Ausgehend von der Leitthese der allmählichen "Verrechtlichung" ethischen und politischen Denkens vom 15. zum 17. Jahrhundert verfolgen die Herausgeber dahingehend zwei Ziele: einmal soll die "Korrelation von spezifischen historischen Situationen und theologisch-philosophischen Antwortversuchen hermeneutisch" aufgearbeitet werden. Der vorliegende Band beansprucht somit zunächst den Charakter einer analytischen Bestandsaufnahme wesentlicher friedensethischer Themen, Probleme, und Lösungsversuche in - oft wenig zueinander in Bezug gestellten - Einzelstudien zu verschiedenen Autoren und politik- und geistesgeschichtlichen Kontexten der Frühen Neuzeit. In dieser Hinsicht bedauerlich ist, dass leider nicht alle Verfasser mit einer weiterführenden Bibliographie der wichtigsten Quellen und Literatur schließen. Zum anderen aber soll der Band auch helfen, den Anschluß der Forschung zur frühneuzeitlichen Friedensethik an Methoden, Debatten und Zielsetzungen der modernen Sozialethik und Friedensforschung zu gewährleisten.

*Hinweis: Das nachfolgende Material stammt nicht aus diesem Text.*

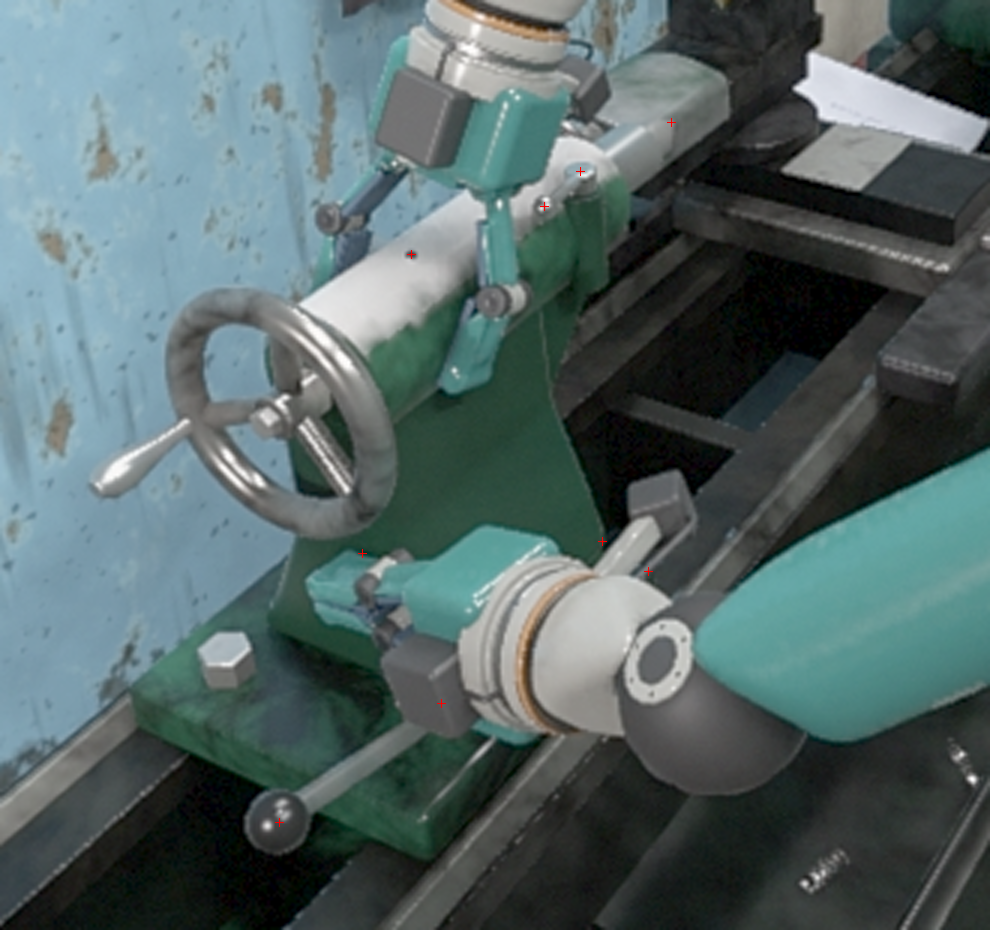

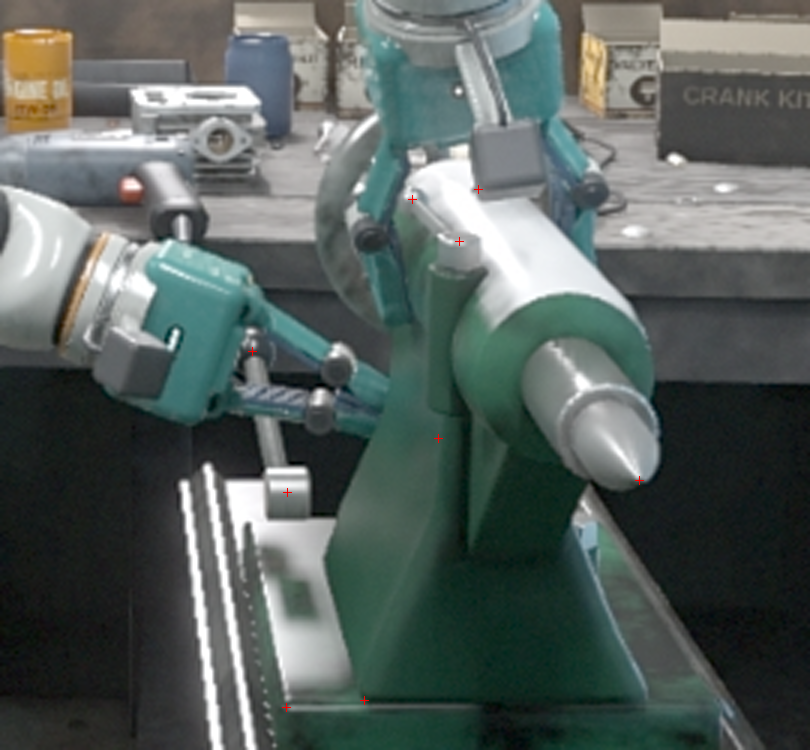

Einleitend skizzieren die Herausgeber sehr kurz die Situation fortgesetzten politischen, sozialen, religiösen und kulturellen Umbruchs (Konfessionalisierung, Modernisierung, military revolution, Wegfall von Kaiser und Papst als wirksamen Zentralgewalten und Schiedsgerichtsinstanzen im Aufstieg europäischer [Proto-]Nationalstaaten), welche Kategorien und Grenzen der mittelalterlichen Denkens über Krieg und Frieden sprengt und dazu nötigt, philosophische, juristische, und theologische Traditionen zu überdenken und weiterzuentwickeln.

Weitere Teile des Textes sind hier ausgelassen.